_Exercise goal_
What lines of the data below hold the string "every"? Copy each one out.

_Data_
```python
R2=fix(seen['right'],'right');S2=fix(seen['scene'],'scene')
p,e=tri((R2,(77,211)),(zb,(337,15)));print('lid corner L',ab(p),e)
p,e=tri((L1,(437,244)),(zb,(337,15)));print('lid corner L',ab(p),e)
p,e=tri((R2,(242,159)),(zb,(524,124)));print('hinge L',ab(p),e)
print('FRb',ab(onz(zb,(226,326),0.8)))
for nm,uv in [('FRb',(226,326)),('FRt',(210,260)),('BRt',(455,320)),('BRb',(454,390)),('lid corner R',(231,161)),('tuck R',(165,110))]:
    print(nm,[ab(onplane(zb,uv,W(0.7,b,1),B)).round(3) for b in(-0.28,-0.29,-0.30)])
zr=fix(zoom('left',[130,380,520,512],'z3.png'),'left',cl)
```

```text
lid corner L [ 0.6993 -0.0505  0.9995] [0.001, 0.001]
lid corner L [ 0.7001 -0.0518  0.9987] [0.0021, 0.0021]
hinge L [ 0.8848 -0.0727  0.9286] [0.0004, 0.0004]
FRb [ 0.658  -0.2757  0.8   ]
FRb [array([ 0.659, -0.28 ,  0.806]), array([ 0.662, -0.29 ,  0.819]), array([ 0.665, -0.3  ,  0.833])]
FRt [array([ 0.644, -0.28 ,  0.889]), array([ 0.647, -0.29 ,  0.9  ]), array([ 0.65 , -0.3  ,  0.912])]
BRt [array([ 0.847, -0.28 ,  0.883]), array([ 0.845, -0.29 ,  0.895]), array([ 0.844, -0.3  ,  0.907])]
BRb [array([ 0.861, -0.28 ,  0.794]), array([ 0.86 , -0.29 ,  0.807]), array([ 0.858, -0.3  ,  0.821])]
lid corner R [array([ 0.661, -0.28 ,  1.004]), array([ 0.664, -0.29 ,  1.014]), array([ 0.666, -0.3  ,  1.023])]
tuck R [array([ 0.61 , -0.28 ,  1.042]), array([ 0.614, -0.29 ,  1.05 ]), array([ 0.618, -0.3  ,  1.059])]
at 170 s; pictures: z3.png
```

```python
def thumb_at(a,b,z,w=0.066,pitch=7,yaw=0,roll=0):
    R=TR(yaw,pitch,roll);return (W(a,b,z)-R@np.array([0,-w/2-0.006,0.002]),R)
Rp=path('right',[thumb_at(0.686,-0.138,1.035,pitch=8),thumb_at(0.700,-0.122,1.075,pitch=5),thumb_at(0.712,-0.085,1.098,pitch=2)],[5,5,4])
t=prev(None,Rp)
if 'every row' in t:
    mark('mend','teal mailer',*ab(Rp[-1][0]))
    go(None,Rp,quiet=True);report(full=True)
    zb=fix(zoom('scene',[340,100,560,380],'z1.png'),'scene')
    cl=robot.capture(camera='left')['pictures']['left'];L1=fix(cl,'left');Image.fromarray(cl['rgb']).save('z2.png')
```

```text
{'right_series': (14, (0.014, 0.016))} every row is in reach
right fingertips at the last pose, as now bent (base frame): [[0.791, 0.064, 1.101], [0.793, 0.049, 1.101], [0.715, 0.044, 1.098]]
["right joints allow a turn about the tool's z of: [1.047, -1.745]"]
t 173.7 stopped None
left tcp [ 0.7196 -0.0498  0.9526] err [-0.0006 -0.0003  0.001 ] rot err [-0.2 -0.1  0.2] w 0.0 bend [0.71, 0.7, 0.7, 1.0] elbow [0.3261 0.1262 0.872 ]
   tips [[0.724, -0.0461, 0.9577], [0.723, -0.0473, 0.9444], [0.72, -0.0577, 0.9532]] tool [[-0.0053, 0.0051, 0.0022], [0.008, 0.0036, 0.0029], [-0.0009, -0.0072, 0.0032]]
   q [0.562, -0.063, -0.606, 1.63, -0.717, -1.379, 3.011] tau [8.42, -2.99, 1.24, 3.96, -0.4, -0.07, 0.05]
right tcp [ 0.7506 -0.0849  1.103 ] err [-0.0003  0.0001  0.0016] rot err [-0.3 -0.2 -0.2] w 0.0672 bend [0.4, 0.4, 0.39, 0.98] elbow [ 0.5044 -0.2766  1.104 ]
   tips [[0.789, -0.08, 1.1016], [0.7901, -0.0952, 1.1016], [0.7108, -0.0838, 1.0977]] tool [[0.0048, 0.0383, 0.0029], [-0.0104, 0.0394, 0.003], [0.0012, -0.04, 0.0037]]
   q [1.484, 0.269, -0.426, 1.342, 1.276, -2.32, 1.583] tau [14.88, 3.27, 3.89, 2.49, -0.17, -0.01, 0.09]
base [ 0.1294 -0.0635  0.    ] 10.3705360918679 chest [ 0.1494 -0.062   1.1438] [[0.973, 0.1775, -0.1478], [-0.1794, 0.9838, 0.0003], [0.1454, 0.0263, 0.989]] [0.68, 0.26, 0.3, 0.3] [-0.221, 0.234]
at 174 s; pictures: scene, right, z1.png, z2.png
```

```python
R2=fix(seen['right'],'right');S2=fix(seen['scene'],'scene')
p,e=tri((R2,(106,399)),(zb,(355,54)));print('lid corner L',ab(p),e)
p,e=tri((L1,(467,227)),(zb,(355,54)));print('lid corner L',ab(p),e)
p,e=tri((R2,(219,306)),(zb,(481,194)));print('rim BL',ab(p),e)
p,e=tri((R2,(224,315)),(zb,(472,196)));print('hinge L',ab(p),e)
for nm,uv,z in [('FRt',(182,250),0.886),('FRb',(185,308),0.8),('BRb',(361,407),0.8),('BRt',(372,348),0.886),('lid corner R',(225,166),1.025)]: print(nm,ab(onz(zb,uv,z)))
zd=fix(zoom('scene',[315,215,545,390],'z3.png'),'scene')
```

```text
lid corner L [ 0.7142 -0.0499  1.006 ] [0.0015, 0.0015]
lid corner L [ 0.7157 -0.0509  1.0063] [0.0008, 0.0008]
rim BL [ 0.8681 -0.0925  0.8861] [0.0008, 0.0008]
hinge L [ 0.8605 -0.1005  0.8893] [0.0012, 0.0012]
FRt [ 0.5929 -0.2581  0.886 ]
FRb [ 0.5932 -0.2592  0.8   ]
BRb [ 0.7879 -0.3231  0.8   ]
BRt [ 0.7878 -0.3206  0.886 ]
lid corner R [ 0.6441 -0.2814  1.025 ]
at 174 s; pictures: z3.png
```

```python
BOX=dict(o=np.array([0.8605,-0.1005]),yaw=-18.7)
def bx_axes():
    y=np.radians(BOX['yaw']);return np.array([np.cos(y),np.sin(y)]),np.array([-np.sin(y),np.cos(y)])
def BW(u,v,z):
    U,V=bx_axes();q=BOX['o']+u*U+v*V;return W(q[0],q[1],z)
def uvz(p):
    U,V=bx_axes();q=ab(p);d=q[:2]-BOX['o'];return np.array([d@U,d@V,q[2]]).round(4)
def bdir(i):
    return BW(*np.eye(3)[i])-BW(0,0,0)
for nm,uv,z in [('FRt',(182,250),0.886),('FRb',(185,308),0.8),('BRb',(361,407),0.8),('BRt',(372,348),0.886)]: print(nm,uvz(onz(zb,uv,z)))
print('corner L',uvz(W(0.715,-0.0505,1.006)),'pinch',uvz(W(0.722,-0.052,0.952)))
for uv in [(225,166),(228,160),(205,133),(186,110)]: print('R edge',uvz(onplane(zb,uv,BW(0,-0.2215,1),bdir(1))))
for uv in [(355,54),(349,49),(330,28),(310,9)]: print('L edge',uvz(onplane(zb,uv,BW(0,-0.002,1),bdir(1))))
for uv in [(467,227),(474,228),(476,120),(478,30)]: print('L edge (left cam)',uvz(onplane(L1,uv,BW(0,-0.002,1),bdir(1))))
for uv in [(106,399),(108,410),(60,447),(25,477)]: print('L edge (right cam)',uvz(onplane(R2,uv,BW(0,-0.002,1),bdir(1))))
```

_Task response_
if 'every row' in t:
{'right_series': (14, (0.014, 0.016))} every row is in reach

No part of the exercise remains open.